“Indians From All Directions” – Transnational Imperial Refraction and Settler Colonialism
The CMS Migration & Indigeneity Research Group is delighted to invite you to its first in-person speaker event in fall 2022.
Speaker: Ajay Parasram (Associate Professor, Department of International Development Studies & Department of History, Dalhousie University)
Abstract: In this presentation, I am concerned with how the intergenerational experiences of empire learned by twice-displaced South Asians creates a level of acceptance of structural white supremacy that makes South Asians not just model minorities, but perhaps ideal drivers of modern/colonial settler nationalism in post-imperial Canada. As this is too vast a story to tell in general terms, I will focus on a particular type of imperial refraction, looking at the connections between Canada and the Indo-Trinidadian community of which I am a part. I examine some archival materials and secondary literature, seeking to describe colonial encounters survived by my ancestors since crossing the “kala pani” in the mid 19th century and encountering institutions of colonial governance and enforcement on plantations, schools, and religious institutions in colonial Trinidad.

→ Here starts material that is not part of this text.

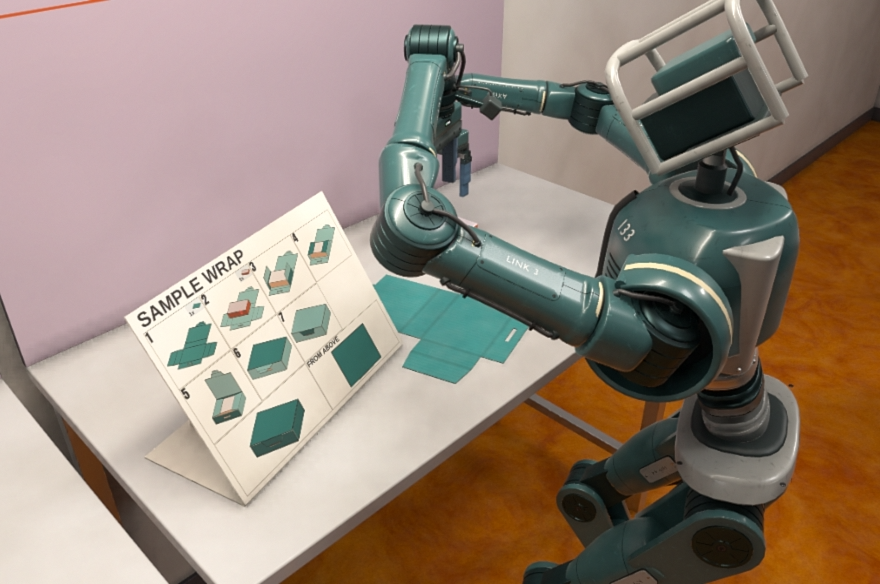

I argue that the processes that colluded to break our connection to our traditional lands and land-based practices is precisely what helped to condition us to be “model minorities.” This has significance for scholars interested in migration, indigeneity, and decolonization for two reasons: 1.) it helps to describe lateral racial violence as a symptom of intergenerational trauma, and 2.) suggests that if the break with migrants’ land-based and ontologically distinct forms of knowledge makes us susceptible to internalizing white supremacy, then discovering ways to reconnect with it in a good way may build up the racial resilience of racialized people such that we find in one another solidarity instead competition. I see this as a necessary therapy for intergenerational colonial healing in this still-colony, with significance well beyond the Indo-Trinidadian community.